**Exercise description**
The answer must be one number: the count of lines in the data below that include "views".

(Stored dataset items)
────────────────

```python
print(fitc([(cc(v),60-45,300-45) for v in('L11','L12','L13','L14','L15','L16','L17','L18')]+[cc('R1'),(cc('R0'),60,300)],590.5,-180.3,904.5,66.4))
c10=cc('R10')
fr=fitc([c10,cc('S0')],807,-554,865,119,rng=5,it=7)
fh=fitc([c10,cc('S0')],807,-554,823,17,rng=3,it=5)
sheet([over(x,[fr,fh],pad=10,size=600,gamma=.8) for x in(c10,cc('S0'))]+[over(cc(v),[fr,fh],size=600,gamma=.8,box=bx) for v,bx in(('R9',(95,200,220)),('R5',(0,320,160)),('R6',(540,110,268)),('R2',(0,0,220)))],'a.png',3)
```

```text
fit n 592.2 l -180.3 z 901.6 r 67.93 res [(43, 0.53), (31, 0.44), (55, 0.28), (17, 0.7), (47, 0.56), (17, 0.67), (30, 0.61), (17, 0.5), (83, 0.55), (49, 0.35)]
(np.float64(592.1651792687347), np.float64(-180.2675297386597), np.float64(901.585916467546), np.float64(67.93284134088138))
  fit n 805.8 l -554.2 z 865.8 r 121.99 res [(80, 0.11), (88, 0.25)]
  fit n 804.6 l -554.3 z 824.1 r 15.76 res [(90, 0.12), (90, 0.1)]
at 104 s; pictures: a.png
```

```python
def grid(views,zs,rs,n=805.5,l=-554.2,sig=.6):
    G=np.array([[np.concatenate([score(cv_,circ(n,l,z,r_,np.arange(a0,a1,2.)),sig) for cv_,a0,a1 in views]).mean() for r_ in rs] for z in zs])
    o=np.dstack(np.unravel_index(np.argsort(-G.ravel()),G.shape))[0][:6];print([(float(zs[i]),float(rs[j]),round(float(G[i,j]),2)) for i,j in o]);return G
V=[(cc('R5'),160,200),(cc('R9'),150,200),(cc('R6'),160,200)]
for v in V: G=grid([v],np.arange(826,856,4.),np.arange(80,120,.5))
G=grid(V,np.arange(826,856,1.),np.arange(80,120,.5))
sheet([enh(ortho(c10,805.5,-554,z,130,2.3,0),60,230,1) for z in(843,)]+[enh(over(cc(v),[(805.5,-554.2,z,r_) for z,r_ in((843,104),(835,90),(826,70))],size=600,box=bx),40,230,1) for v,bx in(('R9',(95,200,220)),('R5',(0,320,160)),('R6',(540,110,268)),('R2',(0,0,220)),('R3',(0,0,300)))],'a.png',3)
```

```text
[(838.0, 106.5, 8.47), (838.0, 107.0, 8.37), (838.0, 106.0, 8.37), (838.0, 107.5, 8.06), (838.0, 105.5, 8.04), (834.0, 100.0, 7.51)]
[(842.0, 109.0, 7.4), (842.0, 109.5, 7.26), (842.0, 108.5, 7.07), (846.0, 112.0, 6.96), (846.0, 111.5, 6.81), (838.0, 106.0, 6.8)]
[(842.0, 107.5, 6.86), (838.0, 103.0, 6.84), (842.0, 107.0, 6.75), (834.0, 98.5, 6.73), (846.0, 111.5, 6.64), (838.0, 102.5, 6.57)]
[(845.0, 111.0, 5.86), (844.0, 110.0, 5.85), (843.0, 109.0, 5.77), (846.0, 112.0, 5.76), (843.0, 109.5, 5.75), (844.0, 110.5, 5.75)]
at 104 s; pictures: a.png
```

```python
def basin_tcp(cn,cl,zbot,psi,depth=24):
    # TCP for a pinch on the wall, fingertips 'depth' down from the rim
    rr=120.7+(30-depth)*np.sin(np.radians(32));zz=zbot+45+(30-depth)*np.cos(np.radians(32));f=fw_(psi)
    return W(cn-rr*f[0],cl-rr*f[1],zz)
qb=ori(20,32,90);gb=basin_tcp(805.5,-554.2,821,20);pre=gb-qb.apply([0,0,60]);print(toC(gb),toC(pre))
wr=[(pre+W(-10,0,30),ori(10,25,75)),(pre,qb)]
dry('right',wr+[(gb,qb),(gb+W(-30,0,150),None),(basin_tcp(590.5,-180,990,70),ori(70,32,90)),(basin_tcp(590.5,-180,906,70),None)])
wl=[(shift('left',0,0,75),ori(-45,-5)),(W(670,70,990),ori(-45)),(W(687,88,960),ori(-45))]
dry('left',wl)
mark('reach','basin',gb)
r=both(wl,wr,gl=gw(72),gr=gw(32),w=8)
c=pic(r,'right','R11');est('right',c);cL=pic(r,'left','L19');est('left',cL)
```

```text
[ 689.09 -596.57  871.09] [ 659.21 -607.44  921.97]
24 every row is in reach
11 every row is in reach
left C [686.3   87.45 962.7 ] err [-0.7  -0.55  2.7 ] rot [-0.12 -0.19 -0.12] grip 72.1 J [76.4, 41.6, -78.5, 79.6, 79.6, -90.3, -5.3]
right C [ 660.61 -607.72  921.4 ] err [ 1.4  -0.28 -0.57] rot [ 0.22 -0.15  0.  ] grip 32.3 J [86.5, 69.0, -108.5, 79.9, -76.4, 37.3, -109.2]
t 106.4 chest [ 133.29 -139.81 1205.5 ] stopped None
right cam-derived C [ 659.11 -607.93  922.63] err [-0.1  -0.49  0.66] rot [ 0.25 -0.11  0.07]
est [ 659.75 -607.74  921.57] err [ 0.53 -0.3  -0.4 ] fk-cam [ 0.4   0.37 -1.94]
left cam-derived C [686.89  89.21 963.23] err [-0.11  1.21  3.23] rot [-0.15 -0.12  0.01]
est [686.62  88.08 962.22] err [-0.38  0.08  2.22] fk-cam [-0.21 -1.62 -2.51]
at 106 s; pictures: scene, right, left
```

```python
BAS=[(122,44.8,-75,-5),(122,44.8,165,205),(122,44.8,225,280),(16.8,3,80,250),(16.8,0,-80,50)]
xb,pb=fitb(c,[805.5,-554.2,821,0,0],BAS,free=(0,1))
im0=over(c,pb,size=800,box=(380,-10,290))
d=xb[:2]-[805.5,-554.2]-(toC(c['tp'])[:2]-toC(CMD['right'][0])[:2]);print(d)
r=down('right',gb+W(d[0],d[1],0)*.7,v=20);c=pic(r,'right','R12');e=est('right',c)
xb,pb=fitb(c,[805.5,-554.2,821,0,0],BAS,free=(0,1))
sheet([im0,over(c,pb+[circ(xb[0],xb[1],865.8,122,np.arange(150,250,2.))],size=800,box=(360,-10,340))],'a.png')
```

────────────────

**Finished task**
2